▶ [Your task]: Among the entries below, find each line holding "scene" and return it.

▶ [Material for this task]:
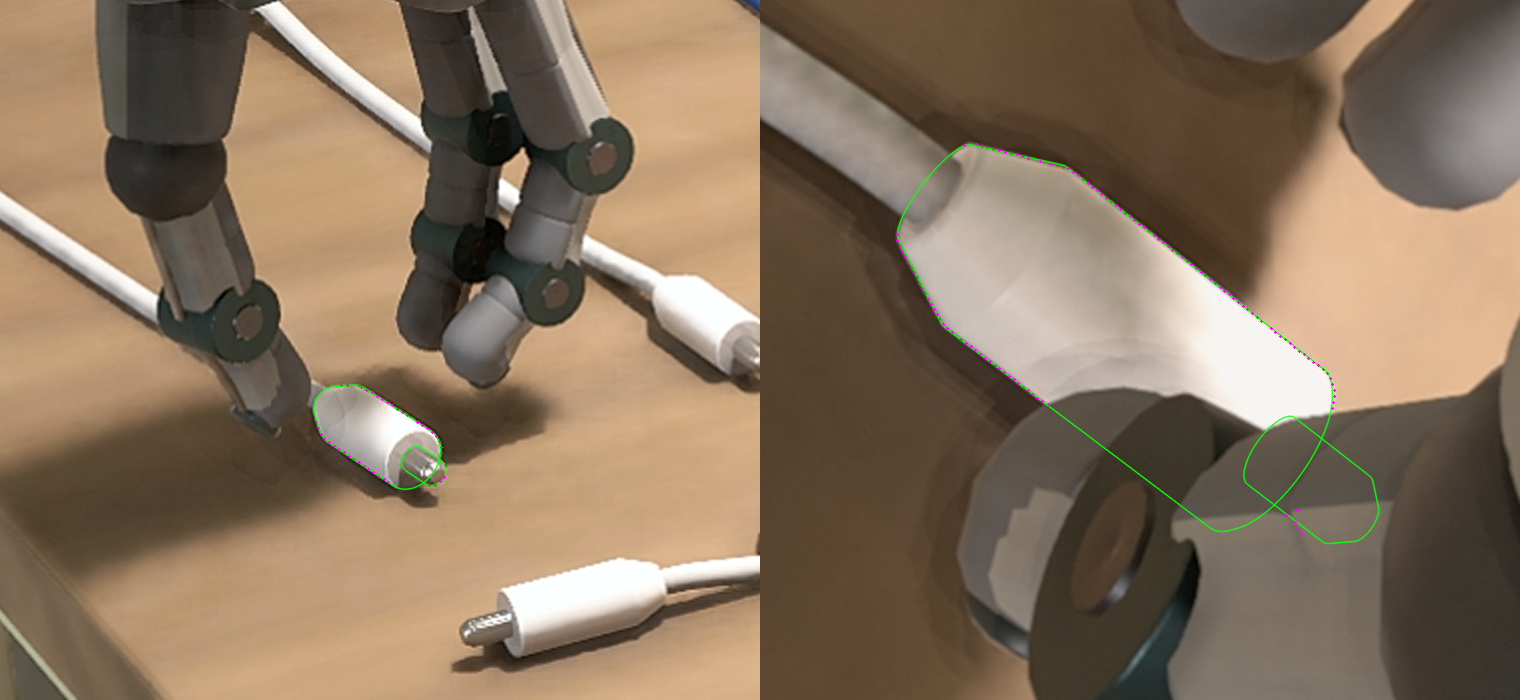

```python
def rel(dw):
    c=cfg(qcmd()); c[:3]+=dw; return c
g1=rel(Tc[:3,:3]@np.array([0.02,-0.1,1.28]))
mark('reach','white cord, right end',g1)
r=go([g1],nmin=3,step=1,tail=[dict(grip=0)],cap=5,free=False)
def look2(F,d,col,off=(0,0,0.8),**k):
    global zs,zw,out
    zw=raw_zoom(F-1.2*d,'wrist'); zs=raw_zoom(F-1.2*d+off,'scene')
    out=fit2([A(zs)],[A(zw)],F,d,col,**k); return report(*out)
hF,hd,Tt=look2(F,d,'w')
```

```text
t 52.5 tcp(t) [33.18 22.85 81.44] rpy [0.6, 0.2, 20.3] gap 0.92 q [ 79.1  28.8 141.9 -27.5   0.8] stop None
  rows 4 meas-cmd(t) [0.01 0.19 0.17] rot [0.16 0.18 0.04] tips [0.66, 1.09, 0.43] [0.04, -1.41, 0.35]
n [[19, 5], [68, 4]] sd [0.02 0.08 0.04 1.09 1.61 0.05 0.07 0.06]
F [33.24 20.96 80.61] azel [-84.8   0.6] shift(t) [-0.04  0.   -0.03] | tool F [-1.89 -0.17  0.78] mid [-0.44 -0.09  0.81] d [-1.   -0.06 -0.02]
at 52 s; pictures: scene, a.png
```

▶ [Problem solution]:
    zw=raw_zoom(F-1.2*d,'wrist'); zs=raw_zoom(F-1.2*d+off,'scene')
at 52 s; pictures: scene, a.png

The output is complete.